「韦森:未来经济可持续增长空间在哪里」正文
从经济发展阶段来看,中国还处于上升期,这是2008年全球经济衰退发生后中国经济仍有一个较高增长率的主要原因。目前中国的GDP按现有汇率计算超过日本是一个节点,以后也会继续超过日本。但是,中国人均GDP还有很大距离:日本人均GDP已经超过3万美元,而中国人均GDP才4000美元左右,从数字上来看中国经济还有一个很大的成长空间。对经济增长,要记住:只有科学技术进步、市场扩大、分工深化和企业家的创新才是持续的增长动力。

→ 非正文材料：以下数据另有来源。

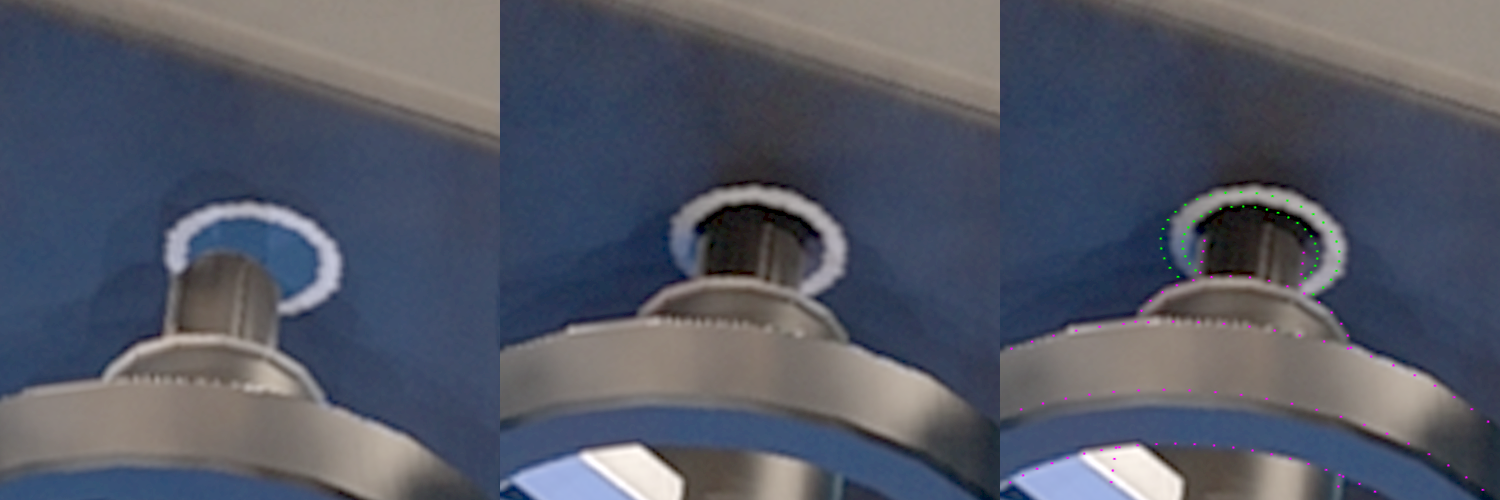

国际经济形势显示,美国经济复苏的前景并不明朗。从目前来看,美国经济二次探底不一定发生,但认为这场世界性经济危机就这么过去了,还不现实。按照熊彼特的商业周期理论,人类进入近现代社会以来,每一长波经济增长,都是一波科技革命所推动的。第一次和第二次产业革命,都导致一波很长的经济增长,而50年代以核能和航空航天技术又及IT技术为代表的第三次科技革命,其实都是改变人类生产生活方式的革命,都促进了人类经济的大发展。如今这场世界衰退,从表层看,好象是从金融风暴引起的,但际上是第三次科技所推动经济增长的潜能已经发挥殆尽的结果。按照这个理论,在能真正改变人类生活方式的新的科技到来之前,西方发达国家乃至全球经济将进会入一个非常漫长的恢复期。当然,就2009年下半年以来全球经济的增长格局来看,中国、印度以及一些亚洲、非洲甚至一些拉美国家在未来都有较快的经济增长速度,但这并不能改变全球经济面临着一个较长时间的复苏期这一点。
譬如,从美国经济整体来看,情况就比较糟糕。尽管奥巴马执政以来,美国政府采取了新的刺激经济政策,这不能从根本上解决任何问题,还很有可能把美国经济弄得更糟。现在美国失业率持高不下,房地产低迷不振,银行倒闭不断发生。在此情况下,奥巴马政府一方面增大货币发行,扩大政府开支,另一方面又要减税,还呼吁人们尽量节俭,增加储蓄,这显然不是一个自洽的宏观政策,结果只能使政府负债越来越重,并有可能正在使美国经济陷入“流动性陷阱”。现在,美国的一些经济学家对美国经济复苏前景大部分都比较悲观,不是没有道理的。加上欧洲和日本经济到全面复苏还有很长距离,中国的外贸出口在未来几年内实在不容乐观,而目前看来只能是恢复性的增长,至多也只能有一个较慢的爬升。再期望我国像过去十多年那样有每年百分之二十以上的增长,已经不再现实了。因而,未来中国经济的增长,必须转向内需。
靠“缩小地区间差距”还是靠“增加迂回生产”?
从中国内部来看,从区域上看GDP好像还有很大增长空间,如中国的人均GDP有个梯度上的差距,上海北京等地基本在人均10,000美元左右,沿海一些省份则有5,000-6,000美元,而内陆基本在3,000美元多以下,甚至只有1,000多美元。有经济学家认为,如果这些人均GDP水平低的地区发展起来了,那中国的GDP会有一个量到质的提升。但是实际问题不是这样简单。开发西部,不一定是要投多少钱就能解决多少问题,关键是人才流动。财政向西部倾斜,不意味着人才会流向西部,企业家也不一定会齐聚到西部去进行“淘金”或者到西部进行大开发。现代经济增长主要靠分工和市场的深化,用英国20世纪初一位经济学家Allen Young的看法:要依靠迂回生产。生产越迂回、分工越细、市场范围越大,一个国家的GDP就越高。用现在的经济学话语和实际统计方法来说,服务部门占GDP份额越来越大。要减少中西部的差距,恰恰要主要市场的扩展和深化,依赖人力资源的流动。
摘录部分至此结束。